Un ejido céntrico con calles que evocan fechas históricas

El jueves, como sucedió en cada ciudad y pueblo de nuestra provincia, los salteños recordaron la gesta patriótica más importante de nuestra historia: "La Batalla de Salta", que tuvo como protagonista -y como héroe- al general Manuel Belgrano y a tantos patriotas salteños ilustres.

El benemérito general venía triunfante de la Batalla de Tucumán acaecida el 24 de septiembre del año anterior y la Batalla de Salta librada el 20 de febrero fue el corolario de aquella gesta que concluyó en la capitulación del general realista Pío Tristán, un paso fundamental en el proceso independentista.

20 de Febrero y 24 de Setiembre son dos de las avenidas -junto a la 9 de Julio y 25 de Mayo- que marcan el ejido céntrico de Tartagal, la joven capital del departamento San Martín que se apresta a cumplir sus primeros 100 años de su fundación institucional. Tartagal comenzó siendo un perímetro de 14 cuadras para después extenderse un poco más hasta conformar ese primer cuadrante delimitado por cuatro avenidas que llevan como sus nombres, esas cuatro fechas.

La más antigua de sus calles fue la avenida 20 de Febrero que, paralela a las vías del ferrocarril, albergó a aquellos primeros comerciantes llegados en su mayoría del lejano oriente que se dedicaban a la venta ambulante de todo lo que fuera posible vender, quienes con el tiempo instalaron sus comercios en esa calle de tierra o a pocos metros en los alrededores. La llegada de más pobladores extranjeros y provenientes de otras provincias que trajo consigo la llegada del tren hizo que el pueblo se fuera extendiendo un poco más hasta prácticamente ocupar todo ese cuadrante.

Pero quien tuvo la iniciativa de llamar a las calles que marcaban ese perímetro con las fechas patrias fue don José Octavio Carrizo, quien también le puso los nombres a las dos calles que concentraban la actividad comercial, las calles San Martín y Alberdi.

Don Carrizo fue intendente de Tartagal en dos períodos consecutivos militando dentro del Partido Demócrata Nacional. Había nacido en la vecina provincia de Tucumán y trabajaba junto a su padre quien era de oficio constructor y tenía a su cargo la pavimentación de varias calles de la ciudad de San Miguel de Tucumán.

Casado con Hortensia Chocarro, una muchacha de la misma ciudad, emprendieron su viaje primero hacia Rosario de la Frontera para instalarse en forma definitiva en Tartagal. Llegado al norte trabajó en la actividad maderera pero sin duda su pasión fue la política.

En esos años en que Carrizo era intendente la municipalidad estaba ubicada en la calle Warnes segunda cuadra y el destacamento de policía se encontraba frente a la plaza San Martín. Al llegar al pueblo Carrizo adquirió una propiedad en la misma calle Warnes; los vecinos de los nuevos pobladores era la familia Restom y otro poblador a quien en el pueblo lo llamaban "Mister Lavages" porque era el encargado del lavado de los vehículos de los "gringos" de la Standard Oil Company, que en esos años ya se encontraba en plena actividad en los cerros de Tartagal buscando afanosamente el "oro negro".

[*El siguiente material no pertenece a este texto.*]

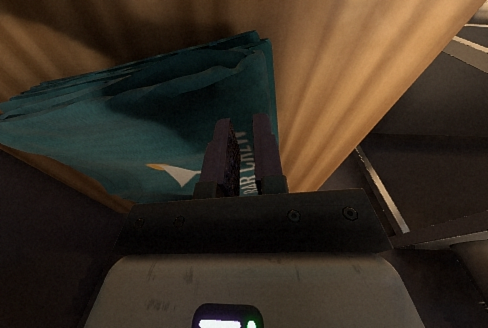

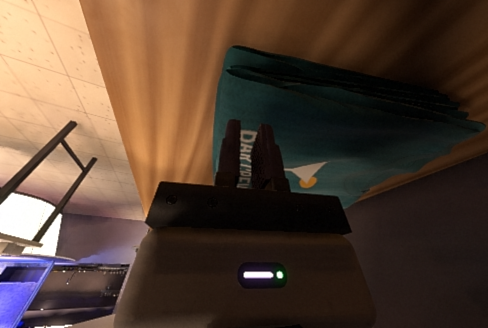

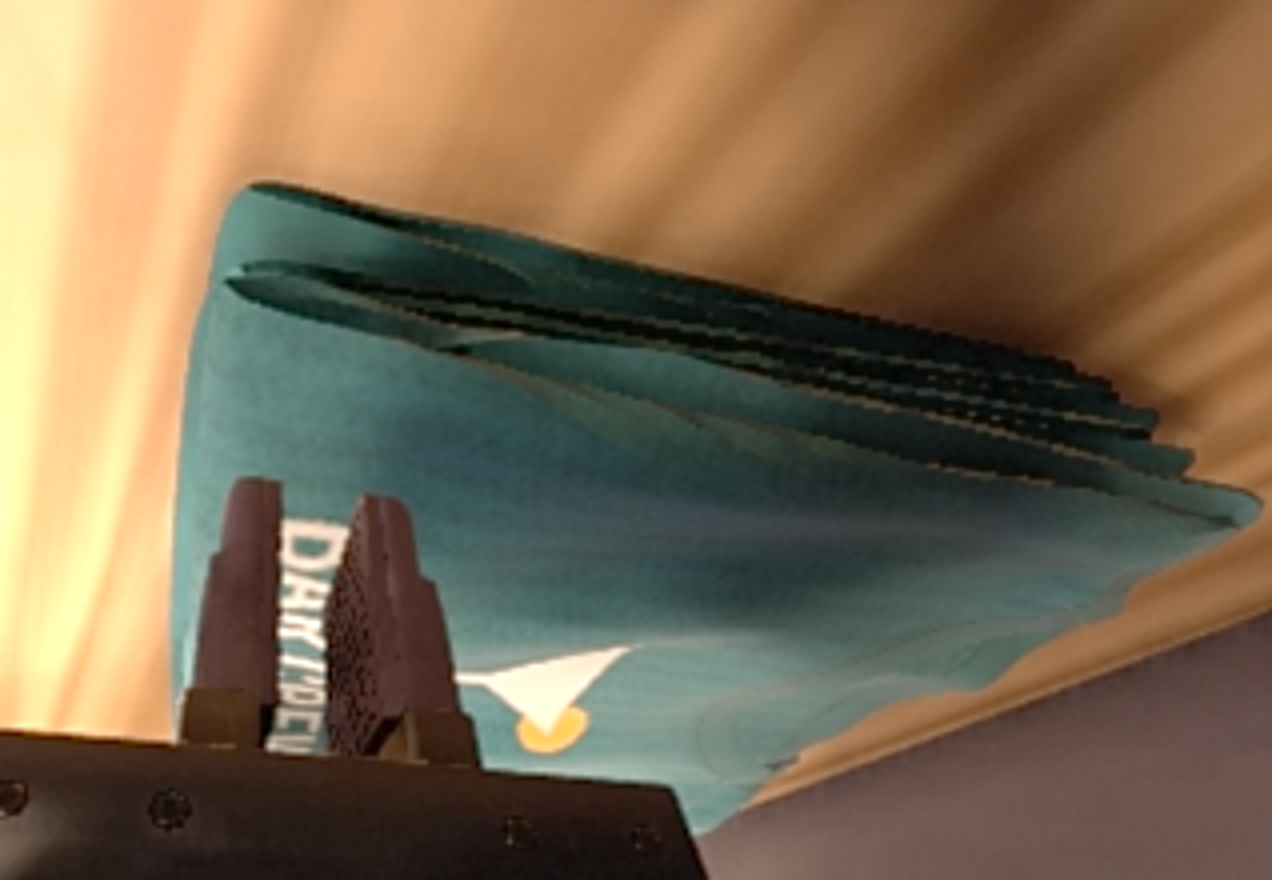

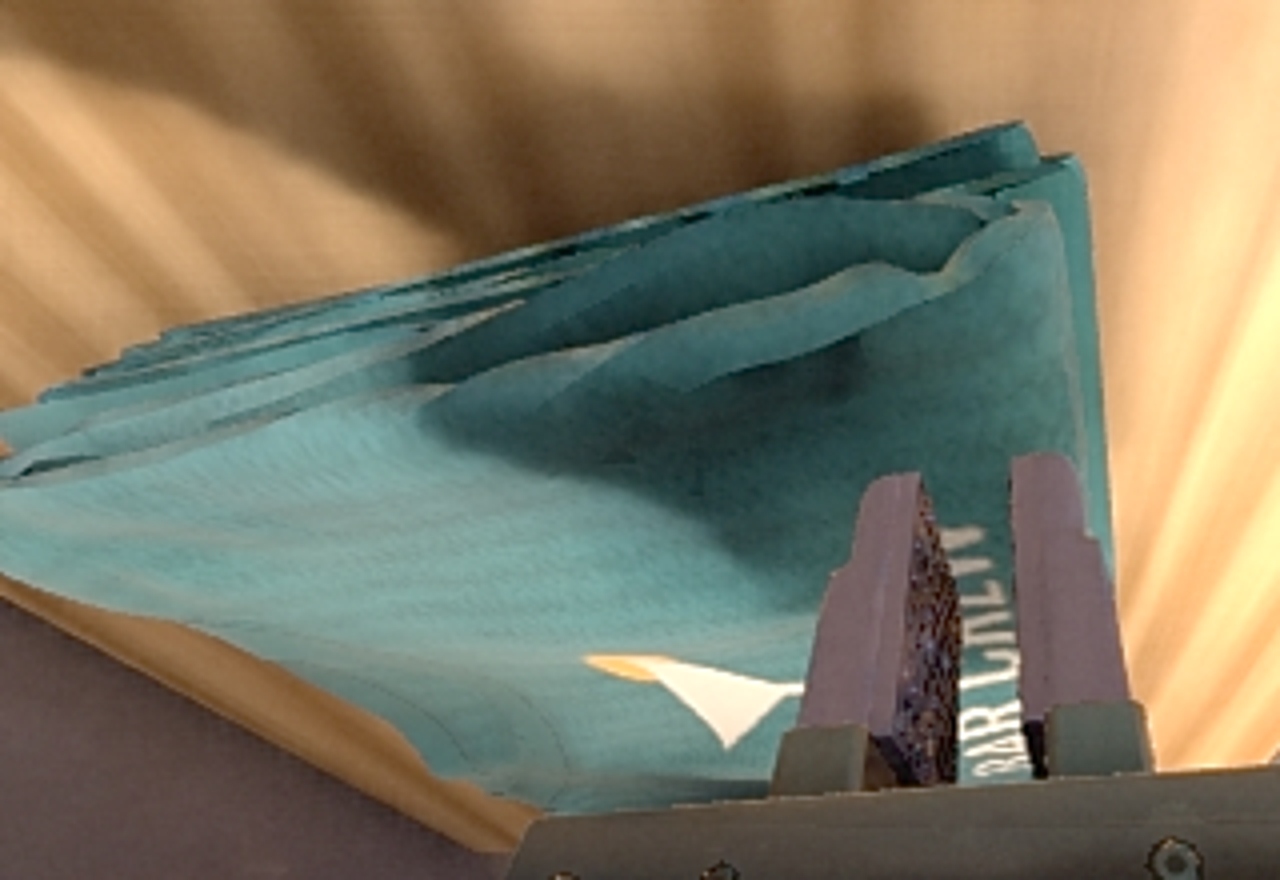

En Tartagal nacieron sus 6 hijos y después de finalizar su segundo período como intendente don Carrizo se dedicó a la actividad privada. Ya retirado de la función pública en 1942 cuando abocó a trabajar en una obra en la zona de San Pedro de Jujuy adjudicada por el ingenio "El Piquete". El trabajo consistía en el corte y rodeo de madera; el obraje estaba localizado en el cerro Santa Bárbara al que se accedía después de sortear muchas dificultades geográficas. La noche del 6 de enero Carrizo comenzó a sentirse mal y murió a las pocas horas. Su esposa junto a sus niños debieron sortear una y mil dificultades porque el paso de su marido por la función pública no había sido ni remotamente un reaseguro económico para la vida futura de la familia.

Hortensia con sus hijos -todos ellos adolescentes y niños- se instalaron en cercanías de la calle Bolivia donde años más tarde se construyó el barrio Lugones, por entonces una arboleda con grandes especies autóctonos, donde todos crecieron para dedicarse a diferentes actividades.

Pero en definitiva fue el intendente nacido en Tucumán, José Octavio Carrizo quien sumó su esfuerzo y su compromiso al pueblo que lo albergó hasta sus últimos días, quien le impuso los nombres a las principales calles de la ciudad, honrando a los grandes hombres y a las batallas que jalonaron la historia de nuestra nación.